Наоми подошла к нему и взяла за руку, заставляя остановиться и посмотреть на нее.
– Твой порыв прекрасен, и я ценю это, но такая реакция общества является своего рода неизбежной и неприятной реальностью. Мир, в котором мы живем, по тем или иным причинам может не приветствовать наши отношения. Но я не заинтересована в одобрении общества. Я уже победила.
С его лица упрямо не сходила хмурость.
– Как это?
Наоми задумалась о том, как бы правильнее все объяснить.
– Когда читаешь проповедь, ты ведь иногда берешь конкретную историю и используешь ее как аллегорию?
– Да.
– Я попытаюсь сделать то же самое.
У него нервно дернулась щека.
– Хорошо.
– Давным-давно…
– Хм. – Он нахмурился. – Не так я обычно начинаю…

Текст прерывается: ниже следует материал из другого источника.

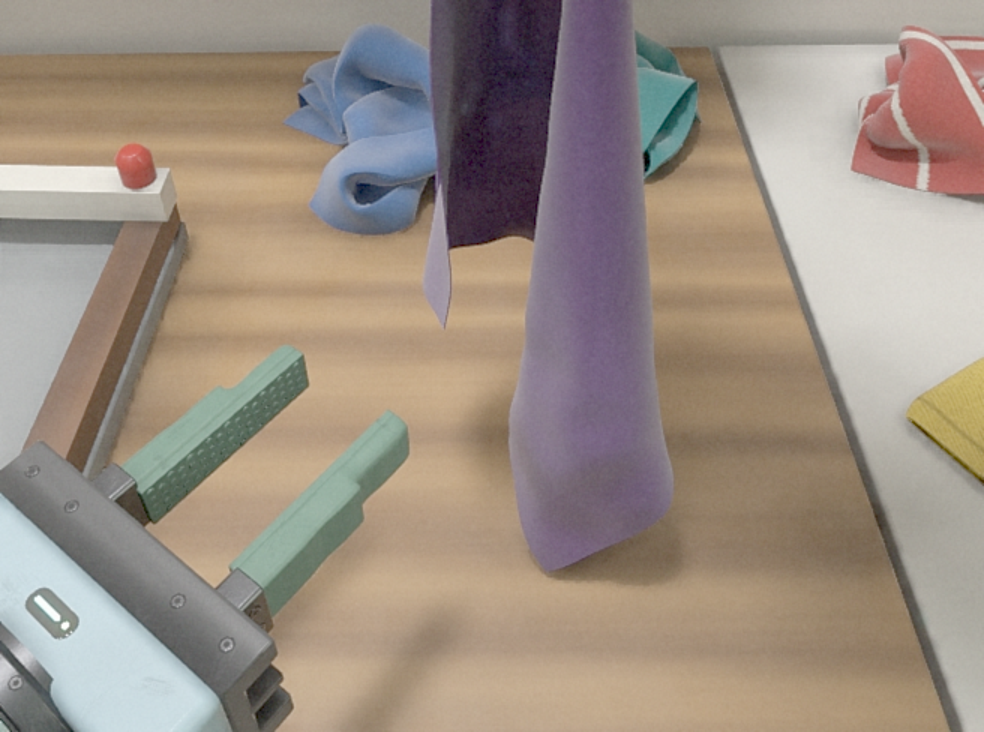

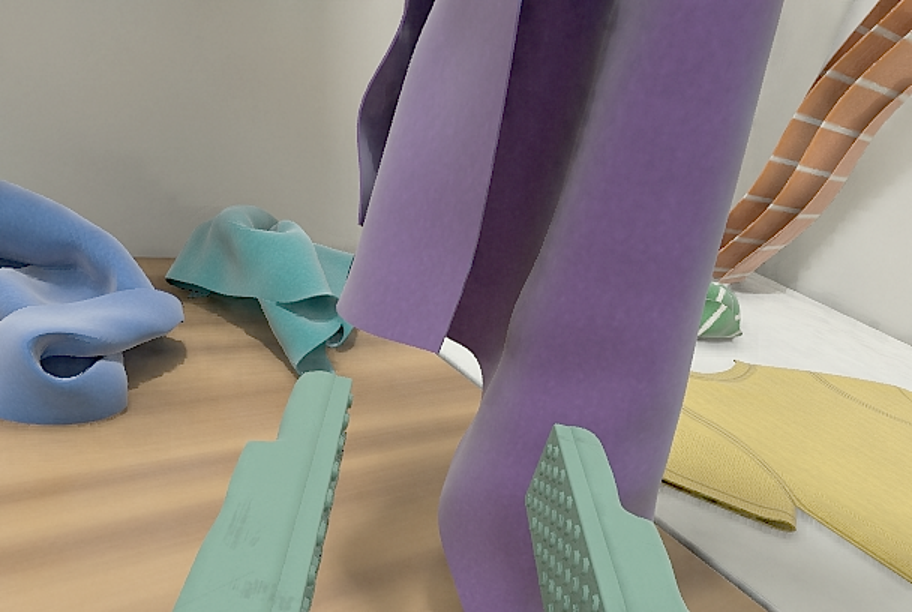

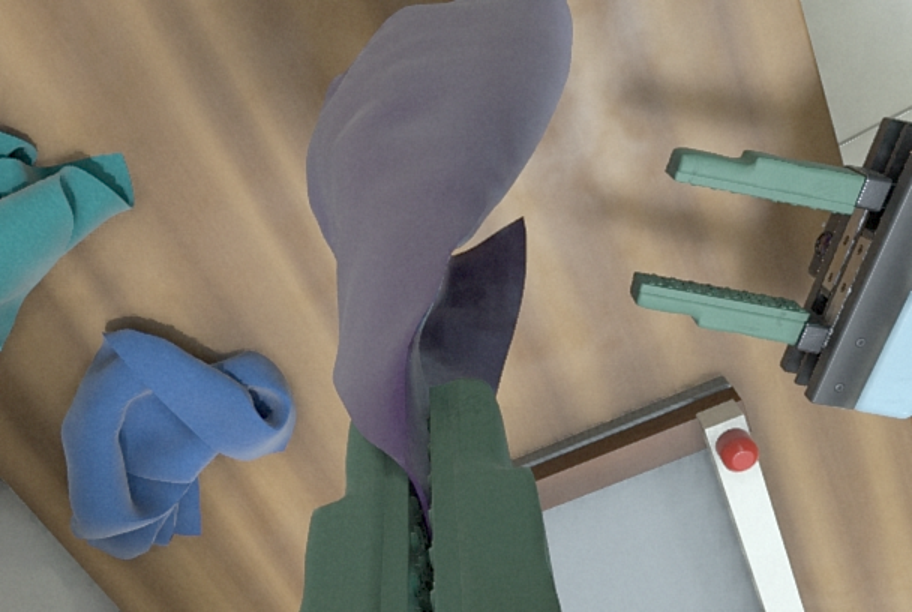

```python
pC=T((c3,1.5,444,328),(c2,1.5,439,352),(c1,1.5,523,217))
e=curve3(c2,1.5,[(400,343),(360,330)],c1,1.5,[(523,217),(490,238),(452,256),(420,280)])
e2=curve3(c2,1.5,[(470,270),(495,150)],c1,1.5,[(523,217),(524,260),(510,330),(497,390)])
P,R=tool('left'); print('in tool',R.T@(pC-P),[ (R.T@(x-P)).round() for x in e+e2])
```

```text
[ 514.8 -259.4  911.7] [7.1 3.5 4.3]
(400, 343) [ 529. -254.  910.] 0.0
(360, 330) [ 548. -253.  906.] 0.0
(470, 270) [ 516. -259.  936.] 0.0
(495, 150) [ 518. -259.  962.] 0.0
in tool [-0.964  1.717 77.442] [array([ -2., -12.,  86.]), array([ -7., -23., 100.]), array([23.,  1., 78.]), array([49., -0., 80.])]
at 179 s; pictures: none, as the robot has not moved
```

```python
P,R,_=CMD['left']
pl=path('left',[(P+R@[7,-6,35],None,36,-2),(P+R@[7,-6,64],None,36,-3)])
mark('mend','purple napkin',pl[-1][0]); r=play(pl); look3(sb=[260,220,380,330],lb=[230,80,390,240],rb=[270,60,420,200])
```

– Тсс. – Она быстро чмокнула его, чтобы он не возмущался, но еще и потому, что был очень милым.
– Давным-давно, – повторила Наоми, – жила-была кошка, которая выросла в уютном кошачьем доме, и у нее было все, чего она только могла пожелать. Но однажды она встретила кота, и этот кот был очень груб с ней. Тогда кошка подумала, что все коты злые, и поэтому тоже решила стать грубой: выпустить коготки и научиться драться. Вот так она тоже стала злой.
Итан провел большим пальцем по линии ее челюсти.
– Бедная кошка.
– Не жалей ее. Она стала очень успешной. Долгое время кошка держала всех на расстоянии, шипела на котов, царапала и кусала их, и ей это очень нравилось. Но потом, когда кошка стала старше, она встретила другого кота, и это был самый милый кот на свете.
Он хмыкнул.
– Я не милый.
– Он пытался скрывать свою доброту, – продолжила Наоми, перебив его, – но кошке было виднее. Ведь он позволял ей шипеть на него и неустанно повторял: «Думаю, ты отличная кошка. Может, даже самая лучшая. Я знаю не всех кошек, но у меня такое предчувствие».